Guy on Rocks: Lithium, rare earth markets still buoyant despite all the doom and gloom
‘Guy on Rocks’ is a Stockhead series looking at the significant happenings of the resources market each week. Former geologist and experienced stockbroker Guy Le Page, director, and responsible executive at Perth-based financial services provider RM Corporate Finance, shares his high conviction views on the market and his “hot stocks to watch”.
Precious and base metals have been hit hard by a rising US dollar in response to warning signs of an impending US recession.
According to the Federal Reserve Bank of Atlanta’s GDP, the US economy is expected to contract by 1% in the second quarter, alarmingly down from the June 27 forecast of +0.3%.
The yield curve between the 10- and two-year bond yields is starting to invert which would also support a recessionary outlook. All supportive for gold longer term in my opinion.
The S&P/ASX Gold index (XGD) is approaching a four-year low (figure 1) while nickel (US$22,500/t) and copper (US$8,070) could edge lower towards the 90th percentile operating cost figures of US$18,000/tonne and US$7,900/tonne (Wood Mackenzie, June 2022) respectively.
The operating margins are clearly tightening however I believe we must be nearing the bottom for both of these metals.
I don’t expect any firm direction on gold until we have confirmation that inflation has peaked; this could be a while off.
The Euro Zone inflation figure of 8.6% for June represented another record high (driven primarily by energy and food prices), so peak inflation could be months off. Inflation excluding food and fuel prices in the Euro Zone accelerated to 4.6% from 4.4%.
China’s manufacturing activity, on the other hand, expanded at its fastest in 13 months in June with a solid rebound in output.
Despite the gloom and doom, lithium (figures 2 and 3) and rare earth (figure 4) markets have remained relatively buoyant.
The lithium market remains very tight with a strong bounce in EV sales as China emerges from the recent lockdown.
Year on year growth in China has been an impressive 113%, 60% in the US and 9% in Europe.
In response to high prices, it seems that mining companies are now looking at alternative processing pathways including direct lithium extraction (“DLE”) and extraction from lepidolite. Both of these processes are unlikely to have much impact on near term supply and do have some technical challenges.
Macquarie (June 2022) is projecting spodumene to remain buoyant and coming off between 8-13% with a peak near term forecast of US$4,900/tonne.
Rare earths have also remained fairly strong with NdPr prices rising to over US$175/kg earlier this year before a sharp decline in response to the China lockdown. Macquarie’s longer-term forecasts remain at US$95/kg.
I brought gold developer Calidus Resources (ASX:CAI) to the attention of the Stockhead faithful in May last year as it was commencing earthworks at its 100% owned Warrawoona Project in the Pilbara.
Fast forward to July 2022 and the stock finds itself back around 60 cents after hitting over a dollar in April before an aggressive sell-off in gold shares.
The company is in the process of ramping up production to 90Koz as part of its Stage One development plan and is targeting steady state production by Q3 CY 2022.
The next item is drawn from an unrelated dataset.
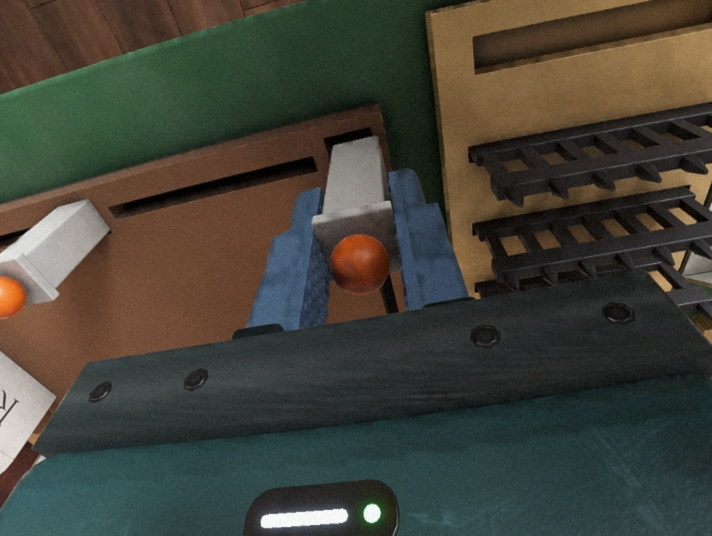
Expansion to Stage 2 targeting 2.4Mtpa (gravity and leach circuit) and producing around 110,000 ounces of gold per annum is likely to commence in Q1 2023 on the back of a 547K ounce Reserve and 1.7Moz Resource.
There are excellent prospects of extending the current mine life beyond eight years (figure 7) at Klondyke with very little exploration below 250m depth. Deeper drilling indicates mineralisation persists to at least 450m below the surface.
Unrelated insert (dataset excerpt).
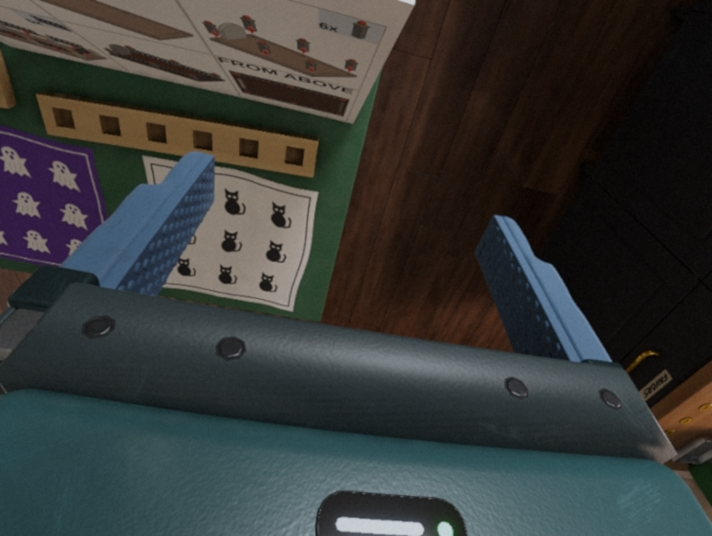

Euroz – Hartleys valued the stock at A$1.20/share back in May of this year assuming a gold price tailing off to US$1,700 by 2026 and an exchange rate of 73-74 cents.
Given the A$ has come off to around 68 cents I think that valuation has, if anything, ticked up a little.
For those looking at taking a contrarian view to those non-believers in gold, CAI might be a good fit. There are certainly risks associated with any mine commissioning so the market will be taking a very close look at production reports over the next six months…
At RM Corporate Finance, Guy Le Page is involved in a range of corporate initiatives from mergers and acquisitions, initial public offerings to valuations, consulting, and corporate advisory roles.
He was head of research at Morgan Stockbroking Limited (Perth) prior to joining Tolhurst Noall as a Corporate Advisor in July 1998. Prior to entering the stockbroking industry, he spent 10 years as an exploration and mining geologist in Australia, Canada, and the United States. The views, information, or opinions expressed in the interview in this article are solely those of the interviewee and do not represent the views of Stockhead.
Stockhead has not provided, endorsed, or otherwise assumed responsibility for any financial product advice contained in this article.